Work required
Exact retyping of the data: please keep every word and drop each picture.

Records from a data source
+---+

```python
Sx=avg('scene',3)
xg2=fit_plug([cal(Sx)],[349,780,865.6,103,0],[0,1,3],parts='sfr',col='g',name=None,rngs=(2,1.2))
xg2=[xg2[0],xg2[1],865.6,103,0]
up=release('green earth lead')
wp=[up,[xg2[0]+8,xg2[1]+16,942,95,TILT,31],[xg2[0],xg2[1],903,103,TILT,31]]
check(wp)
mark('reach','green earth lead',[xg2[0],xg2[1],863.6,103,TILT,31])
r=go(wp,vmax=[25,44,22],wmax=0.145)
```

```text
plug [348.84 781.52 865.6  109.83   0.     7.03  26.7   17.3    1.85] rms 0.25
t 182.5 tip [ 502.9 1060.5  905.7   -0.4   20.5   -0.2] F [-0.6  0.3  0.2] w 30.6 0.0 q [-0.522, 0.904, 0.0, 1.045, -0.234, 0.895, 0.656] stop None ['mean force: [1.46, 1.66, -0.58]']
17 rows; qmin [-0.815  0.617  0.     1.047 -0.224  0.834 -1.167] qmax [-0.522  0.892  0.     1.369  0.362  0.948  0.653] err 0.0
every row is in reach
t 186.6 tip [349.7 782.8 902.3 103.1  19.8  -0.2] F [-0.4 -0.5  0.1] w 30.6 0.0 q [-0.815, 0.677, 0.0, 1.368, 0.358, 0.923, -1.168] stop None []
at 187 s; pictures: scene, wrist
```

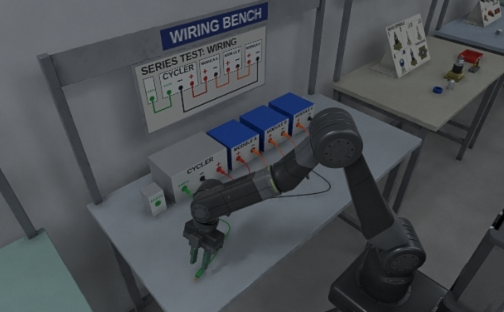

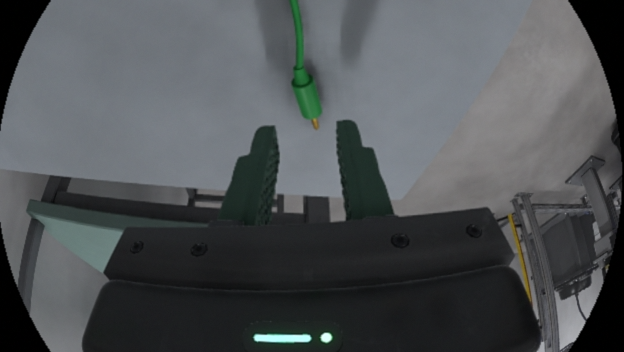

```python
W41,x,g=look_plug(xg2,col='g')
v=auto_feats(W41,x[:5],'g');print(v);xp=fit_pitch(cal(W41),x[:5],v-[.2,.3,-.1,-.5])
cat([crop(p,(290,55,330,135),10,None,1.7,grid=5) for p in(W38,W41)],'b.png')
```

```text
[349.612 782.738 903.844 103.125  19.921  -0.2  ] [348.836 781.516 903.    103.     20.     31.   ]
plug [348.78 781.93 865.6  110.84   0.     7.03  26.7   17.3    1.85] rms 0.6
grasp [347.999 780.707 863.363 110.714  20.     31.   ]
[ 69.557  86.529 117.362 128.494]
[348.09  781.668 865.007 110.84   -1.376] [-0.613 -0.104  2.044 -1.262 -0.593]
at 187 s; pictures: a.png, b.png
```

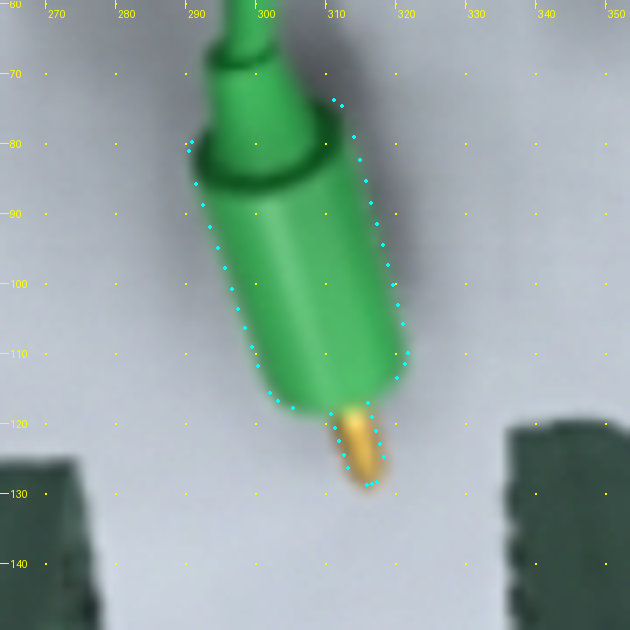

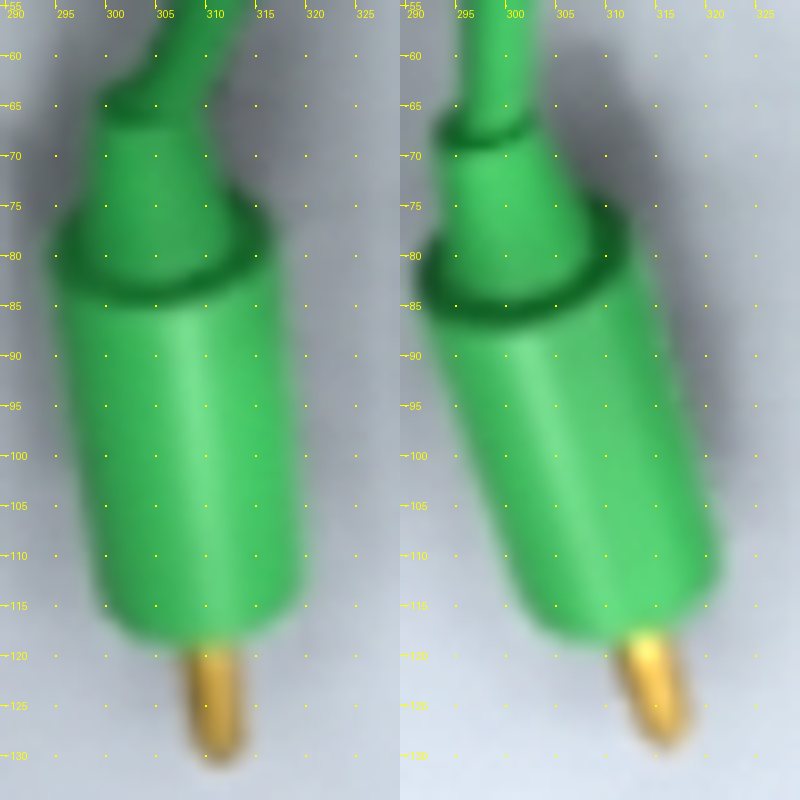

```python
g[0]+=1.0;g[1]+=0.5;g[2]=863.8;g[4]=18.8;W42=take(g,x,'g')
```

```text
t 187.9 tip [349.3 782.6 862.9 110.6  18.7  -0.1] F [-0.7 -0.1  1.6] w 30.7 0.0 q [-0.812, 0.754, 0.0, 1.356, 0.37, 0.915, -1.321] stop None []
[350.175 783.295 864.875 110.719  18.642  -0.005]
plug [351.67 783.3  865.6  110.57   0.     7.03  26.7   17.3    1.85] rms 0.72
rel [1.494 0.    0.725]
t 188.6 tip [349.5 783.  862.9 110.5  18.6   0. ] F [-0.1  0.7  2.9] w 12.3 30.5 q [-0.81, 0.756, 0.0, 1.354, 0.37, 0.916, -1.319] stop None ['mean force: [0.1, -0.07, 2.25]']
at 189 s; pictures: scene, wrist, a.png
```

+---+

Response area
```python
Sx=avg('scene',3)
xg2=fit_plug([cal(Sx)],[349,780,865.6,103,0],[0,1,3],parts='sfr',col='g',name=None,rngs=(2,1.2))
xg2=[xg2[0],xg2[1],865.6,103,0]
up=release('green earth lead')
wp=[up,[xg2[0]+8,xg2[1]+16,942,95,TILT,31],[xg2[0],xg2[1],903,103,TILT,31]]
check(wp)
mark('reach','green earth lead',[xg2[0],xg2[1],863.6,103,TILT,31])
r=go(wp,vmax=[25,44,22],wmax=0.145)
```

```text
plug [348.84 781.52 865.6  109.83   0.     7.03  26.7   17.3    1.85] rms 0.25
t 182.5 tip [ 502.9 1060.5  905.7   -0.4   20.5   -0.2] F [-0.6  0.3  0.2] w 30.6 0.0 q [-0.522, 0.904, 0.0, 1.045, -0.234, 0.895, 0.656] stop None ['mean force: [1.46, 1.66, -0.58]']
17 rows; qmin [-0.815  0.617  0.     1.047 -0.224  0.834 -1.167] qmax [-0.522  0.892  0.     1.369  0.362  0.948  0.653] err 0.0
every row is in reach
t 186.6 tip [349.7 782.8 902.3 103.1  19.8  -0.2] F [-0.4 -0.5  0.1] w 30.6 0.0 q [-0.815, 0.677, 0.0, 1.368, 0.358, 0.923, -1.168] stop None []
at 187 s; pictures: scene, wrist
```



```python
W41,x,g=look_plug(xg2,col='g')
v=auto_feats(W41,x[:5],'g');print(v);xp=fit_pitch(cal(W41),x[:5],v-[.2,.3,-.1,-.5])
cat([crop(p,(290,55,330,135),10,None,1.7,grid=5) for p in(W38,W41)],'b.png')
```

```text
[349.612 782.738 903.844 103.125  19.921  -0.2  ] [348.836 781.516 903.    103.     20.     31.   ]
plug [348.78 781.93 865.6  110.84   0.     7.03  26.7   17.3    1.85] rms 0.6
grasp [347.999 780.707 863.363 110.714  20.     31.   ]
[ 69.557  86.529 117.362 128.494]
[348.09  781.668 865.007 110.84   -1.376] [-0.613 -0.104  2.044 -1.262 -0.593]
at 187 s; pictures: a.png, b.png
```



```python
g[0]+=1.0;g[1]+=0.5;g[2]=863.8;g[4]=18.8;W42=take(g,x,'g')
```

```text
t 187.9 tip [349.3 782.6 862.9 110.6  18.7  -0.1] F [-0.7 -0.1  1.6] w 30.7 0.0 q [-0.812, 0.754, 0.0, 1.356, 0.37, 0.915, -1.321] stop None []
[350.175 783.295 864.875 110.719  18.642  -0.005]
plug [351.67 783.3  865.6  110.57   0.     7.03  26.7   17.3    1.85] rms 0.72
rel [1.494 0.    0.725]
t 188.6 tip [349.5 783.  862.9 110.5  18.6   0. ] F [-0.1  0.7  2.9] w 12.3 30.5 q [-0.81, 0.756, 0.0, 1.354, 0.37, 0.916, -1.319] stop None ['mean force: [0.1, -0.07, 2.25]']
at 189 s; pictures: scene, wrist, a.png
```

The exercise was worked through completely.